Now bare with me here, I might have kinda misunderstood what a flashloan actually is. Internet tells me that it's a type of uncollaterized lending, where a smart contract takes money out of a pool, sends it to the borrower but the amount has to be paid back within the same block. If the borrower fails to pay back the loan within the same block the loan is revoked, it's as if it never happened. The nature of the blockchain as determeninistic state machine allows this to happen (state gets only really changed, once a new block is added to the blockchain, you can just say if (money_paid_back == true) {transaction == true}, and since every transaction depends on the previous ones, if one transaction in the chain does not happen, the following transactions don't happen either.)
Due to this construct everybody should now able to get any amount of money, at any point in time. Right? So... this in practice should also allow for risk free arbitrage, for everyone at any point in time. Y/N?
But it seems like this is not what flash loans are actually being used for, since every article I can find only talks about flash loan in the context or defi hacks/exploits, were they are being used to bombard other innocent projects with obscene amounts of money that then glitch out the internal contract logic, which then sometimes allows attackers to steal huge amounts of money.

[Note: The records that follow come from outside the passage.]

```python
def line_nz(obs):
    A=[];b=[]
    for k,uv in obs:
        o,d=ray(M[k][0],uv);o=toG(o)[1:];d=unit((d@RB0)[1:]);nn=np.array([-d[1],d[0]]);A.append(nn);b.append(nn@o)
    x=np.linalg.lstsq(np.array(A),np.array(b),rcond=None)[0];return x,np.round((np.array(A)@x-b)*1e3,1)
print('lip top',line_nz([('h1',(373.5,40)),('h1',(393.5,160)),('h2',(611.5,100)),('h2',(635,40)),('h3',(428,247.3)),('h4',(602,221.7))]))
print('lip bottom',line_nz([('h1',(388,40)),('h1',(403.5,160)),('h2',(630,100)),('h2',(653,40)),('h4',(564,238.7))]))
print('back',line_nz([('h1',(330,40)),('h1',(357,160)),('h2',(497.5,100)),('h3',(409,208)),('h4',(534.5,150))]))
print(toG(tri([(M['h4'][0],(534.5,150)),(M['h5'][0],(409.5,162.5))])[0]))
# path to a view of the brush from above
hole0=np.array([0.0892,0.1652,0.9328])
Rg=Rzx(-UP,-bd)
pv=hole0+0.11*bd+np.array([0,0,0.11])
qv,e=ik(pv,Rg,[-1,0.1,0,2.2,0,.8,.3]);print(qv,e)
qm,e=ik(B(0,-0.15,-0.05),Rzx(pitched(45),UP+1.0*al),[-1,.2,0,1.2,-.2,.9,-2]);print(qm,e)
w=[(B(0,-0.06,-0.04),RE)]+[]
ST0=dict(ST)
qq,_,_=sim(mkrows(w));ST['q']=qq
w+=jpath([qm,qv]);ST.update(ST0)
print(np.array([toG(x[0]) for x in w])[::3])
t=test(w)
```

So I don't really get what anyone get's out of offering flash loans in the first place, since it's either gonna be used to steal money, which makes the lender the middleman in a crime, or in the other case, they are technically still loosing money with every succesfull arbitrage.
I would imagine the blockchain to quickly become completly unusable as well, since every other block would get shit up with meme transactions, which would clog up the system entirely and make it impossible for every normal transaction to go through.
None of that actually happens of course, but I just don't understand why.